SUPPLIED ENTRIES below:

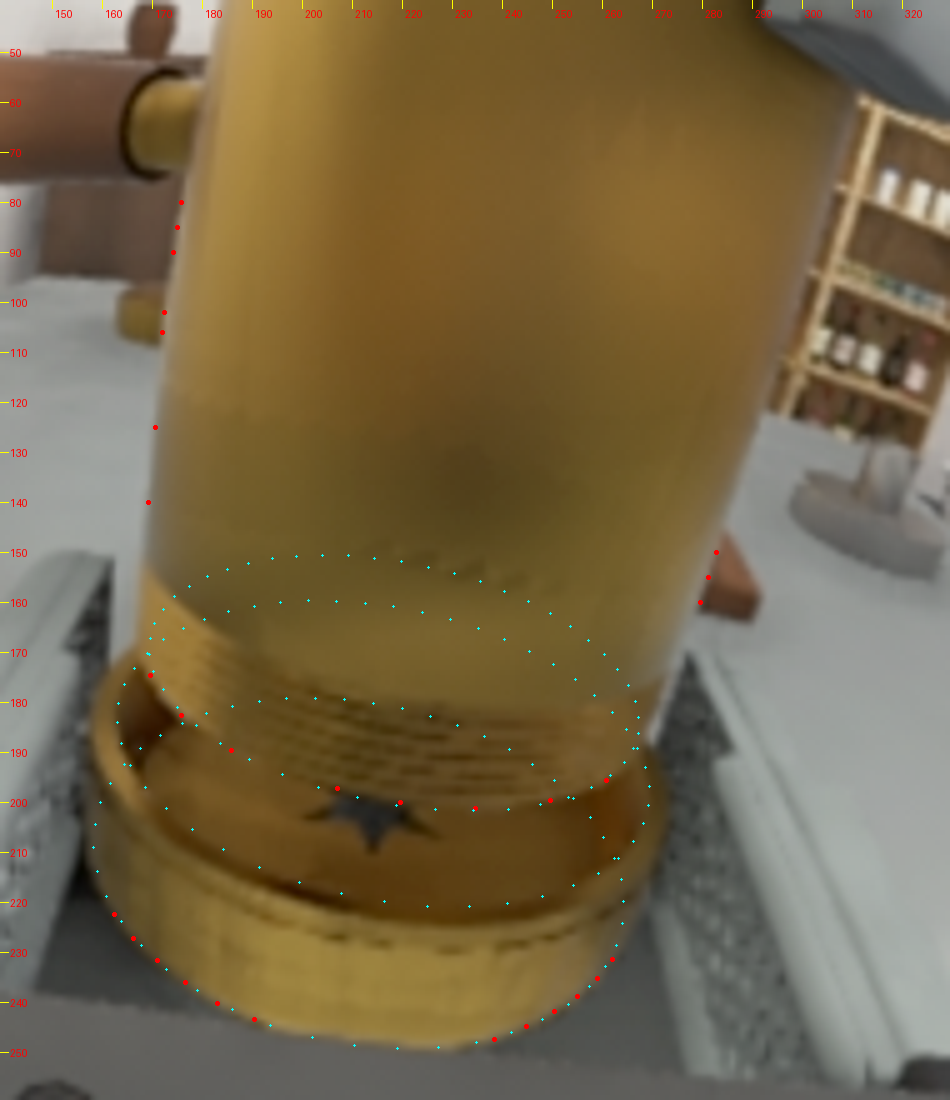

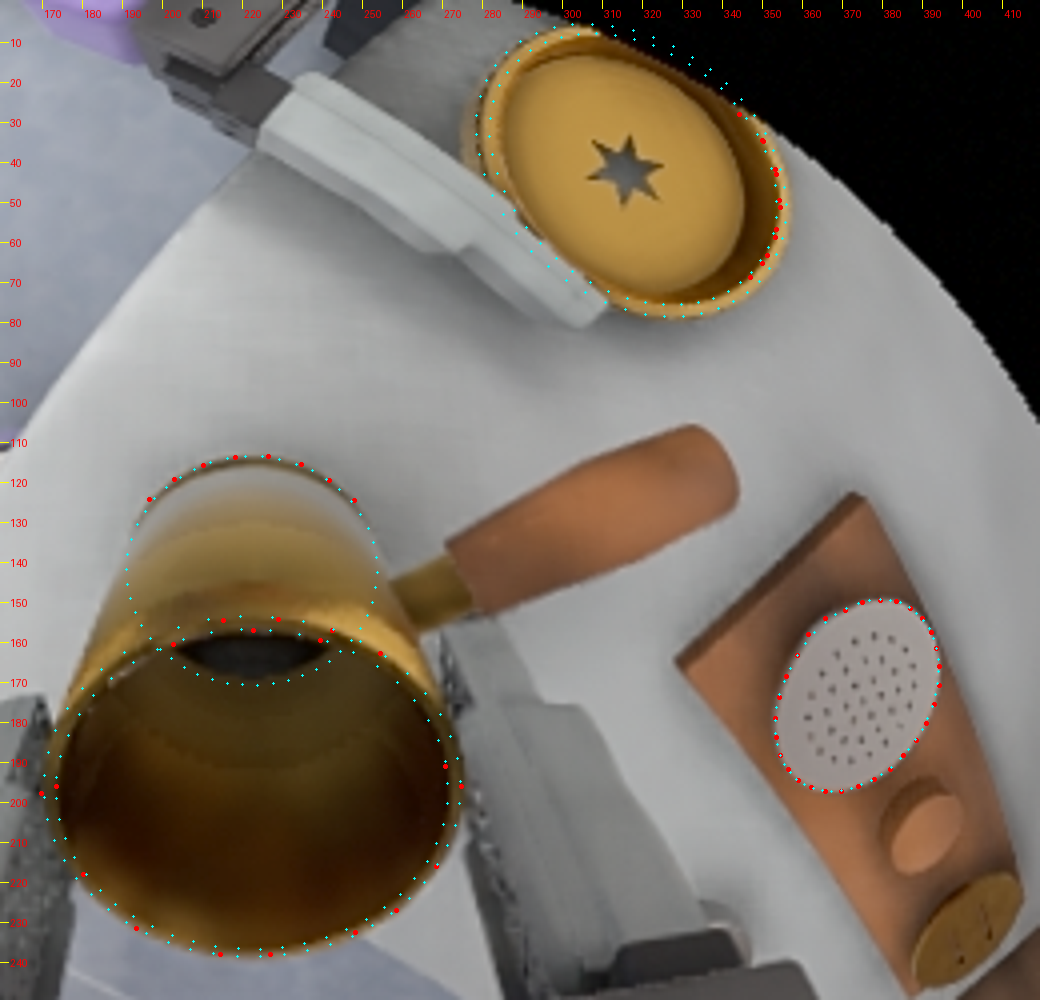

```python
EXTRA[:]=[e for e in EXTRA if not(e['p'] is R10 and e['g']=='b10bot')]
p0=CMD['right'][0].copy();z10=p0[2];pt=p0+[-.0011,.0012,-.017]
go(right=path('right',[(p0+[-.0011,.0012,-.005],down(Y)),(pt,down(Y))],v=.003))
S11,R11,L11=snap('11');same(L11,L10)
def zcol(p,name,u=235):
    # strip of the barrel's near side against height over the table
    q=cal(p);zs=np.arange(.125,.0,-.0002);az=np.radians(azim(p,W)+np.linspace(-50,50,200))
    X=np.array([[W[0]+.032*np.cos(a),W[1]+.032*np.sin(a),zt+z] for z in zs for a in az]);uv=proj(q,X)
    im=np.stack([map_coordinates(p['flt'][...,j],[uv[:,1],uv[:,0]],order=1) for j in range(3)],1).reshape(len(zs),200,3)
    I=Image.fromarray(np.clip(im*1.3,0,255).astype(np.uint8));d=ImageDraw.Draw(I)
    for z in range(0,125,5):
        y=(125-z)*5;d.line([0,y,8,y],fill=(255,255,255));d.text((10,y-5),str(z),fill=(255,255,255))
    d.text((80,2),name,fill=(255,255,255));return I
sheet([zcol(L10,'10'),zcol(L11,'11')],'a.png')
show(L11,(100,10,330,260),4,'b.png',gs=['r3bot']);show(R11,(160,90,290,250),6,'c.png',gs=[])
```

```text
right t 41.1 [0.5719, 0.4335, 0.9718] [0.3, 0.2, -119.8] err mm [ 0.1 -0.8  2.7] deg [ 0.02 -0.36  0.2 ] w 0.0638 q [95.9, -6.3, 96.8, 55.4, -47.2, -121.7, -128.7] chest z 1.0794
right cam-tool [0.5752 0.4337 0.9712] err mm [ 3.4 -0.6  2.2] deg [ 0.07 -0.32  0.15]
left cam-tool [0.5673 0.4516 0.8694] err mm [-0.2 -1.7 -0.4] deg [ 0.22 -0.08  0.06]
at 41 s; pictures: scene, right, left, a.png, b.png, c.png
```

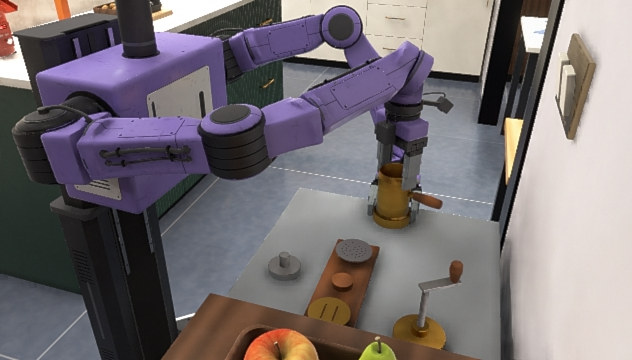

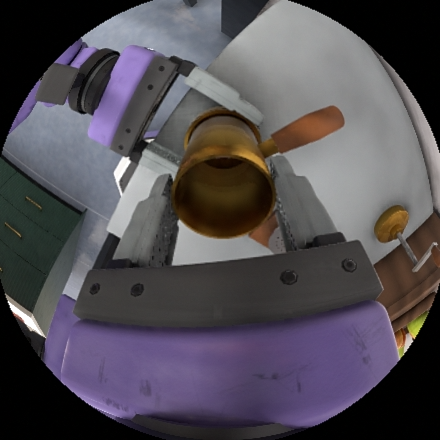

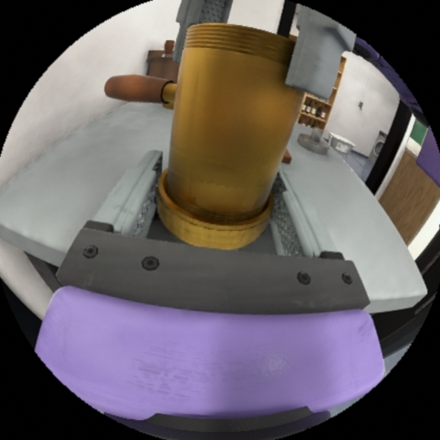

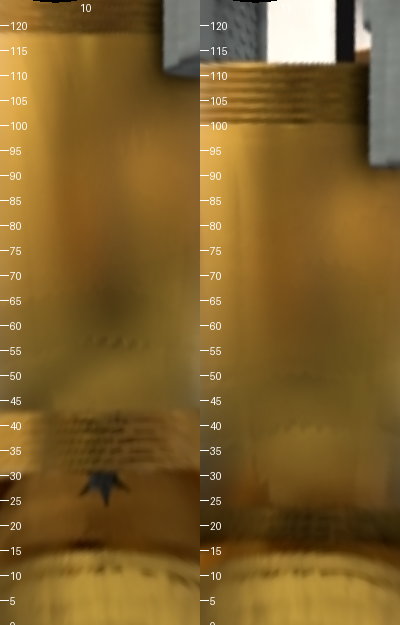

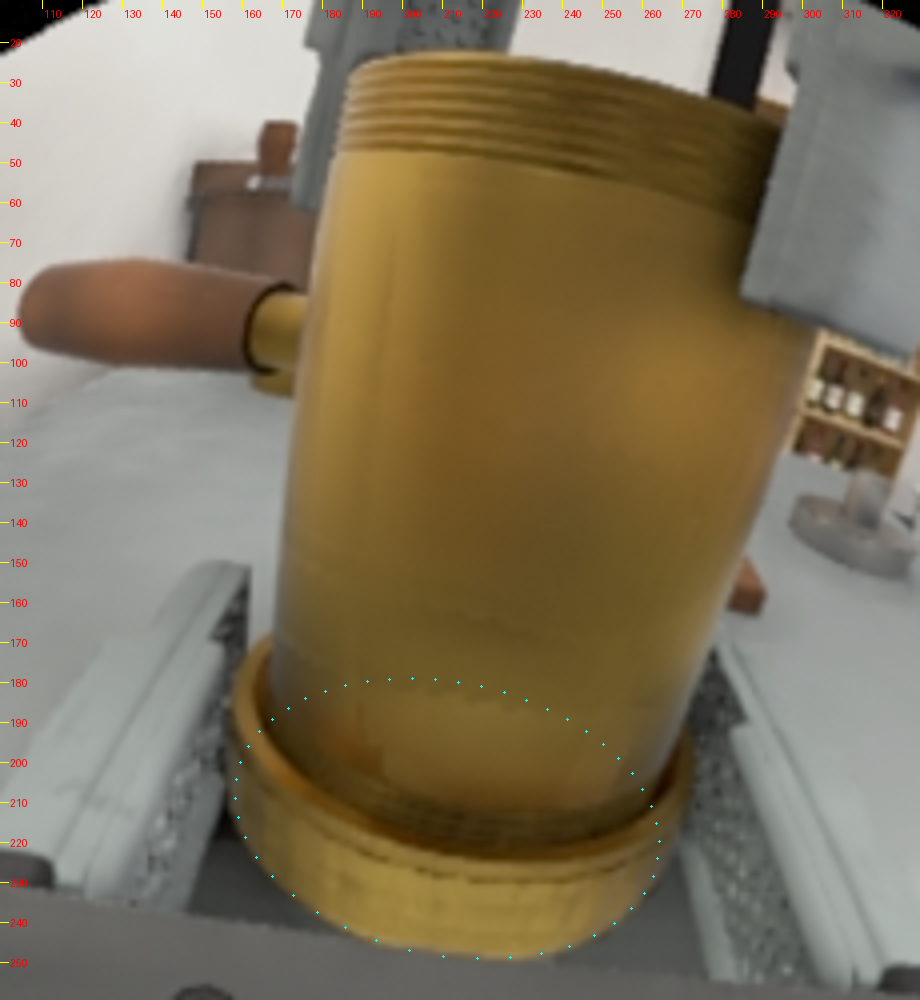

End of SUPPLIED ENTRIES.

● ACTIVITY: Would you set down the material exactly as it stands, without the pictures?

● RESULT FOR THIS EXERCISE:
```python
EXTRA[:]=[e for e in EXTRA if not(e['p'] is R10 and e['g']=='b10bot')]
p0=CMD['right'][0].copy();z10=p0[2];pt=p0+[-.0011,.0012,-.017]
go(right=path('right',[(p0+[-.0011,.0012,-.005],down(Y)),(pt,down(Y))],v=.003))
S11,R11,L11=snap('11');same(L11,L10)
def zcol(p,name,u=235):
    # strip of the barrel's near side against height over the table
    q=cal(p);zs=np.arange(.125,.0,-.0002);az=np.radians(azim(p,W)+np.linspace(-50,50,200))
    X=np.array([[W[0]+.032*np.cos(a),W[1]+.032*np.sin(a),zt+z] for z in zs for a in az]);uv=proj(q,X)
    im=np.stack([map_coordinates(p['flt'][...,j],[uv[:,1],uv[:,0]],order=1) for j in range(3)],1).reshape(len(zs),200,3)
    I=Image.fromarray(np.clip(im*1.3,0,255).astype(np.uint8));d=ImageDraw.Draw(I)
    for z in range(0,125,5):
        y=(125-z)*5;d.line([0,y,8,y],fill=(255,255,255));d.text((10,y-5),str(z),fill=(255,255,255))
    d.text((80,2),name,fill=(255,255,255));return I
sheet([zcol(L10,'10'),zcol(L11,'11')],'a.png')
show(L11,(100,10,330,260),4,'b.png',gs=['r3bot']);show(R11,(160,90,290,250),6,'c.png',gs=[])
```

```text
right t 41.1 [0.5719, 0.4335, 0.9718] [0.3, 0.2, -119.8] err mm [ 0.1 -0.8  2.7] deg [ 0.02 -0.36  0.2 ] w 0.0638 q [95.9, -6.3, 96.8, 55.4, -47.2, -121.7, -128.7] chest z 1.0794
right cam-tool [0.5752 0.4337 0.9712] err mm [ 3.4 -0.6  2.2] deg [ 0.07 -0.32  0.15]
left cam-tool [0.5673 0.4516 0.8694] err mm [-0.2 -1.7 -0.4] deg [ 0.22 -0.08  0.06]
at 41 s; pictures: scene, right, left, a.png, b.png, c.png
```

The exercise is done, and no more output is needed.